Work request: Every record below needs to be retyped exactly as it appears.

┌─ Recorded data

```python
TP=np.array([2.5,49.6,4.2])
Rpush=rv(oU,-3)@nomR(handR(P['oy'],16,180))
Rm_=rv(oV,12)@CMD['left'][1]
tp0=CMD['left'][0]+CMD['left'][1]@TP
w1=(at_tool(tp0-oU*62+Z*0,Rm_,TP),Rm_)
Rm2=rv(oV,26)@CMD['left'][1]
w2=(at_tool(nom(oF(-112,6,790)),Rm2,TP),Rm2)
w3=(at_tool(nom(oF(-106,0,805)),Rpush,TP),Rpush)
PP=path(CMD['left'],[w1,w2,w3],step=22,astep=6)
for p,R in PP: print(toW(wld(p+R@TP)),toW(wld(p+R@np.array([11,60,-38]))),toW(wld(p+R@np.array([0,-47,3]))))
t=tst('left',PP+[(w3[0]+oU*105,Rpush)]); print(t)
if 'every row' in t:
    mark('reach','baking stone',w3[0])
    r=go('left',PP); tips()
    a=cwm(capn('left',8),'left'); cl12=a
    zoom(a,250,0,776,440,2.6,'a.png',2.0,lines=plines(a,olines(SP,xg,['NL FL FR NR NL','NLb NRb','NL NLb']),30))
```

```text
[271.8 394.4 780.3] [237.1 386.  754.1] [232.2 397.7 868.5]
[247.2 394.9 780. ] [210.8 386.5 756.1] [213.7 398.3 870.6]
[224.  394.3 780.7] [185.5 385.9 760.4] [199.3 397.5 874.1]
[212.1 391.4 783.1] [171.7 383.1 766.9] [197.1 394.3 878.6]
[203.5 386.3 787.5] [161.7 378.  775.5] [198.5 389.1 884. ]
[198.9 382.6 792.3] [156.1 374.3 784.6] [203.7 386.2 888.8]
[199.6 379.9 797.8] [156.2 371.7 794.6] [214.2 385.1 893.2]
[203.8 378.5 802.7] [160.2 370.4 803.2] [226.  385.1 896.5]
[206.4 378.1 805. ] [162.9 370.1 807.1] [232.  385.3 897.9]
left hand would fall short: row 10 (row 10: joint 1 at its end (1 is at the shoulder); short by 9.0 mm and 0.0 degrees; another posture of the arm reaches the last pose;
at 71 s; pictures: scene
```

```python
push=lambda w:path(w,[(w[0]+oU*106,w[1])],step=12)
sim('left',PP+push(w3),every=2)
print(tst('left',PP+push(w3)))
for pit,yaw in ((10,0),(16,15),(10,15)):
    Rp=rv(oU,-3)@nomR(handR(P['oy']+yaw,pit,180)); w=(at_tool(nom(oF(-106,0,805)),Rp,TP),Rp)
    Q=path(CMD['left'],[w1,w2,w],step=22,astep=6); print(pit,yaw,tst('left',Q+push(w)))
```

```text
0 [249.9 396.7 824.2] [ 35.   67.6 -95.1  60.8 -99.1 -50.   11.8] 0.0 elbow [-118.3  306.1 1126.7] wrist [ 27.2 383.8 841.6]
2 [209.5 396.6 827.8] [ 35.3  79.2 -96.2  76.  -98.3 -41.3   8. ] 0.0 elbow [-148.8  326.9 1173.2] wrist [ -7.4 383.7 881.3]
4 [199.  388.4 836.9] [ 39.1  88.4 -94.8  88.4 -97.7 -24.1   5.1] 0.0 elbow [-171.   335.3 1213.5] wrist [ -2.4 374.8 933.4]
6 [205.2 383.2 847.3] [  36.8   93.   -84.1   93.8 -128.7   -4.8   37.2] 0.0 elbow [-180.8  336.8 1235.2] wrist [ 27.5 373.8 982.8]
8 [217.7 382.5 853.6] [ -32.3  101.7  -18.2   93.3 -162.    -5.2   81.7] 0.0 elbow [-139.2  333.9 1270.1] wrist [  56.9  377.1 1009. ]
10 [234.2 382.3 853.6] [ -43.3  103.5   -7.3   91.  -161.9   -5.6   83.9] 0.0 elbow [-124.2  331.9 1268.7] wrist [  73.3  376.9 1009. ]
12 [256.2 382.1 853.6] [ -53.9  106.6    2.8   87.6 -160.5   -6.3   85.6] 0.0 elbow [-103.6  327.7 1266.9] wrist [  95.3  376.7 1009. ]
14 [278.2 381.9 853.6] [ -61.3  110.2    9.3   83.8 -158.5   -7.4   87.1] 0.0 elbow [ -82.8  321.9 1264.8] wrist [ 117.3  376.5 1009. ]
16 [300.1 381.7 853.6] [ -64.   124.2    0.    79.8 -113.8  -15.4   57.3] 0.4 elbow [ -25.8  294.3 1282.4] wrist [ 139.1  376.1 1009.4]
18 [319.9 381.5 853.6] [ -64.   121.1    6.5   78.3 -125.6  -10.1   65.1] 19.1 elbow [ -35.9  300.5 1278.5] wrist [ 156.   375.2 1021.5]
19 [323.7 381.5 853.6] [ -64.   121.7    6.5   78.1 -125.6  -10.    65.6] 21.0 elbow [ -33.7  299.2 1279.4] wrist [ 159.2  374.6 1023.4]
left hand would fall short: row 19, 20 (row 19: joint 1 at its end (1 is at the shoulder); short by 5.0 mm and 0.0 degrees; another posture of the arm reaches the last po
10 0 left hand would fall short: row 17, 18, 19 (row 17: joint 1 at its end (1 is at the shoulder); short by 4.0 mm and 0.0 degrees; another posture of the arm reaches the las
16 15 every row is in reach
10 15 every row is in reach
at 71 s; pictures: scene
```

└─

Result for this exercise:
```python
TP=np.array([2.5,49.6,4.2])
Rpush=rv(oU,-3)@nomR(handR(P['oy'],16,180))
Rm_=rv(oV,12)@CMD['left'][1]
tp0=CMD['left'][0]+CMD['left'][1]@TP
w1=(at_tool(tp0-oU*62+Z*0,Rm_,TP),Rm_)
Rm2=rv(oV,26)@CMD['left'][1]
w2=(at_tool(nom(oF(-112,6,790)),Rm2,TP),Rm2)
w3=(at_tool(nom(oF(-106,0,805)),Rpush,TP),Rpush)
PP=path(CMD['left'],[w1,w2,w3],step=22,astep=6)
for p,R in PP: print(toW(wld(p+R@TP)),toW(wld(p+R@np.array([11,60,-38]))),toW(wld(p+R@np.array([0,-47,3]))))
t=tst('left',PP+[(w3[0]+oU*105,Rpush)]); print(t)
if 'every row' in t:
    mark('reach','baking stone',w3[0])
    r=go('left',PP); tips()
    a=cwm(capn('left',8),'left'); cl12=a
    zoom(a,250,0,776,440,2.6,'a.png',2.0,lines=plines(a,olines(SP,xg,['NL FL FR NR NL','NLb NRb','NL NLb']),30))
```

```text
[271.8 394.4 780.3] [237.1 386.  754.1] [232.2 397.7 868.5]
[247.2 394.9 780. ] [210.8 386.5 756.1] [213.7 398.3 870.6]
[224.  394.3 780.7] [185.5 385.9 760.4] [199.3 397.5 874.1]
[212.1 391.4 783.1] [171.7 383.1 766.9] [197.1 394.3 878.6]
[203.5 386.3 787.5] [161.7 378.  775.5] [198.5 389.1 884. ]
[198.9 382.6 792.3] [156.1 374.3 784.6] [203.7 386.2 888.8]
[199.6 379.9 797.8] [156.2 371.7 794.6] [214.2 385.1 893.2]
[203.8 378.5 802.7] [160.2 370.4 803.2] [226.  385.1 896.5]
[206.4 378.1 805. ] [162.9 370.1 807.1] [232.  385.3 897.9]
left hand would fall short: row 10 (row 10: joint 1 at its end (1 is at the shoulder); short by 9.0 mm and 0.0 degrees; another posture of the arm reaches the last pose;
at 71 s; pictures: scene
```

```python
push=lambda w:path(w,[(w[0]+oU*106,w[1])],step=12)
sim('left',PP+push(w3),every=2)
print(tst('left',PP+push(w3)))
for pit,yaw in ((10,0),(16,15),(10,15)):
    Rp=rv(oU,-3)@nomR(handR(P['oy']+yaw,pit,180)); w=(at_tool(nom(oF(-106,0,805)),Rp,TP),Rp)
    Q=path(CMD['left'],[w1,w2,w],step=22,astep=6); print(pit,yaw,tst('left',Q+push(w)))
```

```text
0 [249.9 396.7 824.2] [ 35.   67.6 -95.1  60.8 -99.1 -50.   11.8] 0.0 elbow [-118.3  306.1 1126.7] wrist [ 27.2 383.8 841.6]
2 [209.5 396.6 827.8] [ 35.3  79.2 -96.2  76.  -98.3 -41.3   8. ] 0.0 elbow [-148.8  326.9 1173.2] wrist [ -7.4 383.7 881.3]
4 [199.  388.4 836.9] [ 39.1  88.4 -94.8  88.4 -97.7 -24.1   5.1] 0.0 elbow [-171.   335.3 1213.5] wrist [ -2.4 374.8 933.4]
6 [205.2 383.2 847.3] [  36.8   93.   -84.1   93.8 -128.7   -4.8   37.2] 0.0 elbow [-180.8  336.8 1235.2] wrist [ 27.5 373.8 982.8]
8 [217.7 382.5 853.6] [ -32.3  101.7  -18.2   93.3 -162.    -5.2   81.7] 0.0 elbow [-139.2  333.9 1270.1] wrist [  56.9  377.1 1009. ]
10 [234.2 382.3 853.6] [ -43.3  103.5   -7.3   91.  -161.9   -5.6   83.9] 0.0 elbow [-124.2  331.9 1268.7] wrist [  73.3  376.9 1009. ]
12 [256.2 382.1 853.6] [ -53.9  106.6    2.8   87.6 -160.5   -6.3   85.6] 0.0 elbow [-103.6  327.7 1266.9] wrist [  95.3  376.7 1009. ]
14 [278.2 381.9 853.6] [ -61.3  110.2    9.3   83.8 -158.5   -7.4   87.1] 0.0 elbow [ -82.8  321.9 1264.8] wrist [ 117.3  376.5 1009. ]
16 [300.1 381.7 853.6] [ -64.   124.2    0.    79.8 -113.8  -15.4   57.3] 0.4 elbow [ -25.8  294.3 1282.4] wrist [ 139.1  376.1 1009.4]
18 [319.9 381.5 853.6] [ -64.   121.1    6.5   78.3 -125.6  -10.1   65.1] 19.1 elbow [ -35.9  300.5 1278.5] wrist [ 156.   375.2 1021.5]
19 [323.7 381.5 853.6] [ -64.   121.7    6.5   78.1 -125.6  -10.    65.6] 21.0 elbow [ -33.7  299.2 1279.4] wrist [ 159.2  374.6 1023.4]
left hand would fall short: row 19, 20 (row 19: joint 1 at its end (1 is at the shoulder); short by 5.0 mm and 0.0 degrees; another posture of the arm reaches the last po
10 0 left hand would fall short: row 17, 18, 19 (row 17: joint 1 at its end (1 is at the shoulder); short by 4.0 mm and 0.0 degrees; another posture of the arm reaches the las
16 15 every row is in reach
10 15 every row is in reach
at 71 s; pictures: scene
```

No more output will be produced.